Lara Schenk

Personal information
- Date of birth: 20 January 2000 (age 26)
- Place of birth: Seelze, Germany
- Position: Centre-back

Youth career
- 2014–2016: Wolfsburg
- 2016–2017: JFV Calenberger Land
- 2017–2018: TSV Pattensen

College career
- Years: Team / Apps / (Gls)
- 2018–2022: Harvard Crimson / 55 / (1)

Senior career*
- Years: Team / Apps / (Gls)
- 2020: VfL Wolfsburg II / 2 / (0)
- 2022: Manhattan SC / 2 / (0)
- 2023: Club YLA / 14 / (0)
- 2023–2024: Anderlecht / 16 / (0)
- 2024–2025: Sporting de Huelva / 17 / (0)
- 2025: Montreal Roses FC / 18 / (0)
- 2026: FC Carl Zeiss Jena / 9 / (0)

International career^{‡}
- 2015: Germany U15 / 3 / (0)
- 2015–2016: Germany U16 / 9 / (1)
- 2016–2017: Germany U17 / 13 / (0)

= Lara Schenk =

German footballer

Lara Schenk (born 20 January 2000) is a German footballer who plays as a centre-back.

==Early life==
Schenk began playing soccer at age five, joining a boys team. from 2014 to 2016, she played youth football with VfL Wolfsburg, before joining the JFV Calenberger Land U17 boys team in 2016-17 and the TSV Pattensen U17 boys team in 2017-18.

==College career==
In 2018, Schenk began attending Harvard University, where she played for the women's soccer team on a scholarship. Schenk made her collegiate debut on 19 September 2018, picking up an assist, in a 1-0 victory over the Yale Bulldogs. On September 18, 2019, she scored her first collegiate goal in a 4-1 victory over the UMass Lowell River Hawks. In 2021, she was named to the All-Ivy League Second Team and an Academic All-District selection. In 2022, she was again named an Academic All-District selection.

==Club career==
In 2020, with due to the cancellation of the women's college season due to the COVID-19 pandemic, Schenk began training with Frauen-Bundesliga club VfL Wolfsburg to prepare for the 2020 FIFA U-20 Women's World Cup, which was ultimately cancelled. She could only train with the first team, due to NCAA rules preventing student-athletes from playing professionally, but was able to play with the second team in the 2. Frauen-Bundesliga, as it was not considered professional.

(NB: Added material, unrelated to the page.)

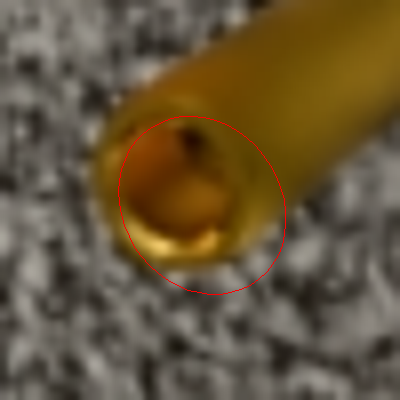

In 2022, she played with Manhattan SC in the USL W League.

In January 2023, Schenk signed with Belgian Women's Super League side Club YLA (the women's team of Club Brugge.

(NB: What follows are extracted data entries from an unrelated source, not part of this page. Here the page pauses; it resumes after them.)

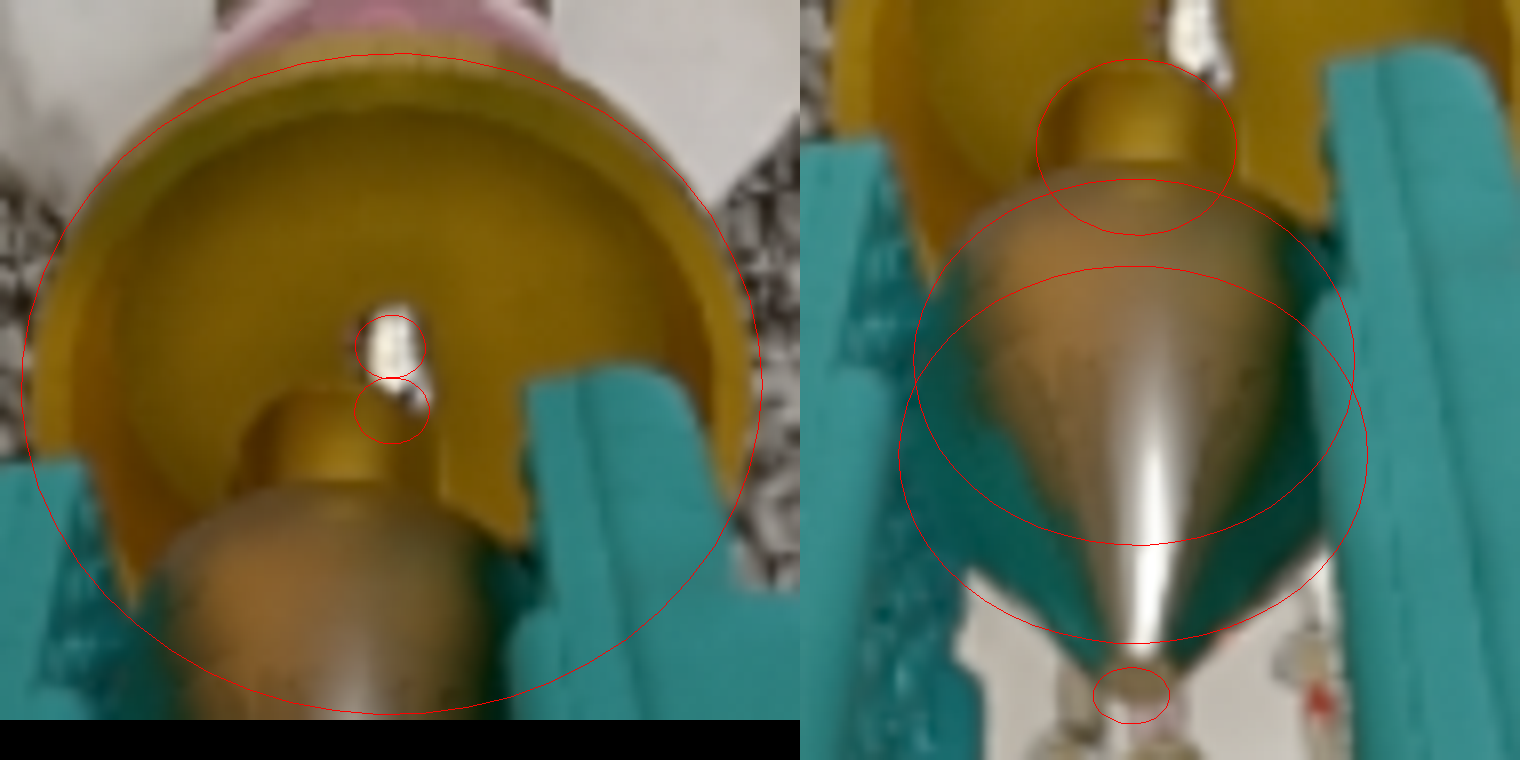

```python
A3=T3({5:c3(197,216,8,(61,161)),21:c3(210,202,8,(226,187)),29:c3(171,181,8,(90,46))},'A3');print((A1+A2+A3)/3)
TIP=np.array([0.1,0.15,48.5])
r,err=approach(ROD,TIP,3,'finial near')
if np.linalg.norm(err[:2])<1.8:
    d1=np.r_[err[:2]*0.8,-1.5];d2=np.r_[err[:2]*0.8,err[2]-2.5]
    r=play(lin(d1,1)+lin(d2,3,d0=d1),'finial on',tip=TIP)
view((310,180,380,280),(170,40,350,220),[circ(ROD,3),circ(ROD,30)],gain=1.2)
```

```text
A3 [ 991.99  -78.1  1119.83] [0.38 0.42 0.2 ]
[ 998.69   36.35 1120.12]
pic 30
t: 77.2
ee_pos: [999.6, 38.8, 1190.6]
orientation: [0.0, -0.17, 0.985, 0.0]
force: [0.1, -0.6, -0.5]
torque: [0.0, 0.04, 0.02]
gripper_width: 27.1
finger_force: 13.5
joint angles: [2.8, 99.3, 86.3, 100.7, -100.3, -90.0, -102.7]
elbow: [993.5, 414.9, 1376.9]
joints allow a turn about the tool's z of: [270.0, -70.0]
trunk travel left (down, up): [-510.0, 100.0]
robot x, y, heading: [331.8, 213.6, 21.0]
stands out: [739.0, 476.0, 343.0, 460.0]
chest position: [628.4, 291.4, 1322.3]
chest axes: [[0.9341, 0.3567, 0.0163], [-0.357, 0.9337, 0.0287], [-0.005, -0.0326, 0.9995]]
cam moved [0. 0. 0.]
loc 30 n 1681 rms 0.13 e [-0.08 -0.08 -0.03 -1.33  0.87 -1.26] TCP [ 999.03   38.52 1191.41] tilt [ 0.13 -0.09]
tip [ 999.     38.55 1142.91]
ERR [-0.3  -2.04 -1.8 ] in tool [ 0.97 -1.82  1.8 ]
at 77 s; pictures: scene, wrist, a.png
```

In June 2023, she signed with Belgian Women's Super League club Anderlecht on a two-year contract.

In July 2024, she signed with Spanish club Sporting de Huelva in the first tier Liga F.

In April 2025, she joined Canadian club Montreal Roses FC in the Northern Super League. After one season, she departed the club.

==International career==
Schenk played with the German youth teams from U14 to U19 level. In 2018, she was named to the Germany U19 for the 2018 UEFA Women's Under-19 Championship. In 2019 and 2020, she was called to various camps with the Germany U20.